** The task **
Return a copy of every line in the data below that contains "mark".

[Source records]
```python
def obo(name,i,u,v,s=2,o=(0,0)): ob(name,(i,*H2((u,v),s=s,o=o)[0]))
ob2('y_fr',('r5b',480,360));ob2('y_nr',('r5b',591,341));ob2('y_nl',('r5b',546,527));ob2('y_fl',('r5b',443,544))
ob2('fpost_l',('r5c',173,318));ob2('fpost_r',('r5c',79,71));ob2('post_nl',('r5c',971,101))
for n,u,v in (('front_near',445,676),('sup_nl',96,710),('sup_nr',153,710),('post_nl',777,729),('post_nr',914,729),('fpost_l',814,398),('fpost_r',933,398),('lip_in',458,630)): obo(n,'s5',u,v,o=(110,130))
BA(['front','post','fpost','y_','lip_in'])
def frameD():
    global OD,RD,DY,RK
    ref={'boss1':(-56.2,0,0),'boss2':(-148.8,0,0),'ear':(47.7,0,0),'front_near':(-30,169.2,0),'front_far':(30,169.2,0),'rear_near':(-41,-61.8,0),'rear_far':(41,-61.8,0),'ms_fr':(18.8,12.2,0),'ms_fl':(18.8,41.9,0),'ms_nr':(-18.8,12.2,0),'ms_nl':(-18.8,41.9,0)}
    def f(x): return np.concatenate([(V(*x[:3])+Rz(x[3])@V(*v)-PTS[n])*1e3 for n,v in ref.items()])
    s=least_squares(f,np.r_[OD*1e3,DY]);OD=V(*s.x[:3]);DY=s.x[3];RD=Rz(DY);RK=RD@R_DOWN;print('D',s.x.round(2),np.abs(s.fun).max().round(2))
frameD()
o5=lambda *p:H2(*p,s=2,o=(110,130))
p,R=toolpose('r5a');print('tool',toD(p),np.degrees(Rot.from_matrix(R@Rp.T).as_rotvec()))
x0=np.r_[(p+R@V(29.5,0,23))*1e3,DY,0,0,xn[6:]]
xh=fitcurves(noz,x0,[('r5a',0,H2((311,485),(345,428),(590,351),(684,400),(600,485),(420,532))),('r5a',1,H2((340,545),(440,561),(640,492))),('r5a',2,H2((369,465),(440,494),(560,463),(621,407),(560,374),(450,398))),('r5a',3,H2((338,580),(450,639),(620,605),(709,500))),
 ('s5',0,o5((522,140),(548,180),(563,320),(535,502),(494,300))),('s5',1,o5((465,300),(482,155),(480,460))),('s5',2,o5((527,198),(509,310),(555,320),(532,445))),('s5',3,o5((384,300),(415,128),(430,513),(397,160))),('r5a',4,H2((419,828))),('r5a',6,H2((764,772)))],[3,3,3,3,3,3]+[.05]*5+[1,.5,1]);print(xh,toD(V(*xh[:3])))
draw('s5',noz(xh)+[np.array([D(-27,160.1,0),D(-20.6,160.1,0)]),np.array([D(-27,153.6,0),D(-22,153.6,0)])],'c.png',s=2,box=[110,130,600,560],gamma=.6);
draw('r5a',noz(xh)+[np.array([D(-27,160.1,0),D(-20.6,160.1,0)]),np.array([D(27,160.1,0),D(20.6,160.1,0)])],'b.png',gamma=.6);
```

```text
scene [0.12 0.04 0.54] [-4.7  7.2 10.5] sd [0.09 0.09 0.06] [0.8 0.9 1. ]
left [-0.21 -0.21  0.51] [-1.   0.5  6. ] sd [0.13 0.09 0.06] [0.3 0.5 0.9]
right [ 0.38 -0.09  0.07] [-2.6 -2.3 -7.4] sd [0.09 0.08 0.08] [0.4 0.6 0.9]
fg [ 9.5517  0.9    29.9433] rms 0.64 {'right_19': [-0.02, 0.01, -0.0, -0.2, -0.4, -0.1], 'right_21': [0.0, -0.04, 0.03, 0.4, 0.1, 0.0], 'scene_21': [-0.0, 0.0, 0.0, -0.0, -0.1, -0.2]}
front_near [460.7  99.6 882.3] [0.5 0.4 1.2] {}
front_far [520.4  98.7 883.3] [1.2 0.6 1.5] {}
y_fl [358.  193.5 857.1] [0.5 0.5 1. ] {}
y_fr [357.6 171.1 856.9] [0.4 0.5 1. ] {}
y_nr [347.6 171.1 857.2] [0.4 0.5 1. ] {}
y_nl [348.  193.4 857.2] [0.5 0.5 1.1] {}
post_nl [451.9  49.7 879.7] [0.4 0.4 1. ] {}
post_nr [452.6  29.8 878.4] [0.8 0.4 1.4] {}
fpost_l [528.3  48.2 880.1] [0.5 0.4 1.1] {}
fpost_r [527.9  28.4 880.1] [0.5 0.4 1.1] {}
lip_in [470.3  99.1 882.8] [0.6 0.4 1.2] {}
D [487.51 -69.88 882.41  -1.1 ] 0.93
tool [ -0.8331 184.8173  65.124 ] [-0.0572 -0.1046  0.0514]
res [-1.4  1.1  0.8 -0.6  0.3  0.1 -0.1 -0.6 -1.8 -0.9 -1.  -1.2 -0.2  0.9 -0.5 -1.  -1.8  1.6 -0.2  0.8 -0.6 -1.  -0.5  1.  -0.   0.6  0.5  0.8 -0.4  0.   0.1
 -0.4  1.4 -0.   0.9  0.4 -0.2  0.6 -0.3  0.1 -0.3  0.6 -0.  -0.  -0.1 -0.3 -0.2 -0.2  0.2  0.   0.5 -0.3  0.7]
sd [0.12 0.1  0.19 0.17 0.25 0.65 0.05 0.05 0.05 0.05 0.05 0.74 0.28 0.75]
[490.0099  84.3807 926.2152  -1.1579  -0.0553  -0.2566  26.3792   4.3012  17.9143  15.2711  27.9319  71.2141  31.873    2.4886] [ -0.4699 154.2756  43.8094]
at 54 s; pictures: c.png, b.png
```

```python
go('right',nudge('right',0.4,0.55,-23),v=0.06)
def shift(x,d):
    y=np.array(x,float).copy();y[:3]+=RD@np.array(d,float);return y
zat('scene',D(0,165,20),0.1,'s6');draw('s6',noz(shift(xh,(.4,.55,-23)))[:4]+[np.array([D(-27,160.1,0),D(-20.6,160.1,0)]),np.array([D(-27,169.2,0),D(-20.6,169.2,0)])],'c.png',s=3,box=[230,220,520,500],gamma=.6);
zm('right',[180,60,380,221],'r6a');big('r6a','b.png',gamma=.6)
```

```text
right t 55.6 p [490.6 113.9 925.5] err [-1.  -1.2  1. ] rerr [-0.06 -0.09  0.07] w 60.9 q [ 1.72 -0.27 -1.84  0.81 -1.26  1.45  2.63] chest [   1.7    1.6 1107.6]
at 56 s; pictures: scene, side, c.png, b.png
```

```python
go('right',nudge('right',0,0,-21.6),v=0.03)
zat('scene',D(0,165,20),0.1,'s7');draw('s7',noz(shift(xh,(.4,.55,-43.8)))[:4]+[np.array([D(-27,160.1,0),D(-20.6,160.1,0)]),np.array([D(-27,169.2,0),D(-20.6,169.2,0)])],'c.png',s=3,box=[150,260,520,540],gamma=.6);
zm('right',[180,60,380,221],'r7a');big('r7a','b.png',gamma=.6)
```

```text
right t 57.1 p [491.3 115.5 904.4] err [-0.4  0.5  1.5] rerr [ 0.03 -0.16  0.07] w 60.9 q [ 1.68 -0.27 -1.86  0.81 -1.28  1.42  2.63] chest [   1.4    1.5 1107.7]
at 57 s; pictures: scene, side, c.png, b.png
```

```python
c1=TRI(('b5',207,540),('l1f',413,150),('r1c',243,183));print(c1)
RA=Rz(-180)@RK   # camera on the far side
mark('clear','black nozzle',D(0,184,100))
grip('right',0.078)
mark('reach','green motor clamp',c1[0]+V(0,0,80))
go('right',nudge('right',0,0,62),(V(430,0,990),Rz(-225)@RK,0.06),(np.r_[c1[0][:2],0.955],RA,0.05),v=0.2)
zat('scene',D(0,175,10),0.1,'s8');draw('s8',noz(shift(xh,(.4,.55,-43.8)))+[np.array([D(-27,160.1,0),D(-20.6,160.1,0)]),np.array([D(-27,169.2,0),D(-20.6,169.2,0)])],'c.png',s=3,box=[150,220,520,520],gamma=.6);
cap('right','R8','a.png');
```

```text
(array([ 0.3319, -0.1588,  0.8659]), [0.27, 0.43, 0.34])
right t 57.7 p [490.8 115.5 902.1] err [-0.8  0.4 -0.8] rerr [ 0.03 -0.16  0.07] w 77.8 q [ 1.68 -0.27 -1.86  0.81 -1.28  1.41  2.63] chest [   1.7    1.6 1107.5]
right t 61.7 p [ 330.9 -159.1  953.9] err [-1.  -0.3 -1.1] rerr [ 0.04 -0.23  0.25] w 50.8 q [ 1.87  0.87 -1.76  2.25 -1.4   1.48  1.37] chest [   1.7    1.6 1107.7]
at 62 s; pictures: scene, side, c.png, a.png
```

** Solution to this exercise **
mark('clear','black nozzle',D(0,184,100))
mark('reach','green motor clamp',c1[0]+V(0,0,80))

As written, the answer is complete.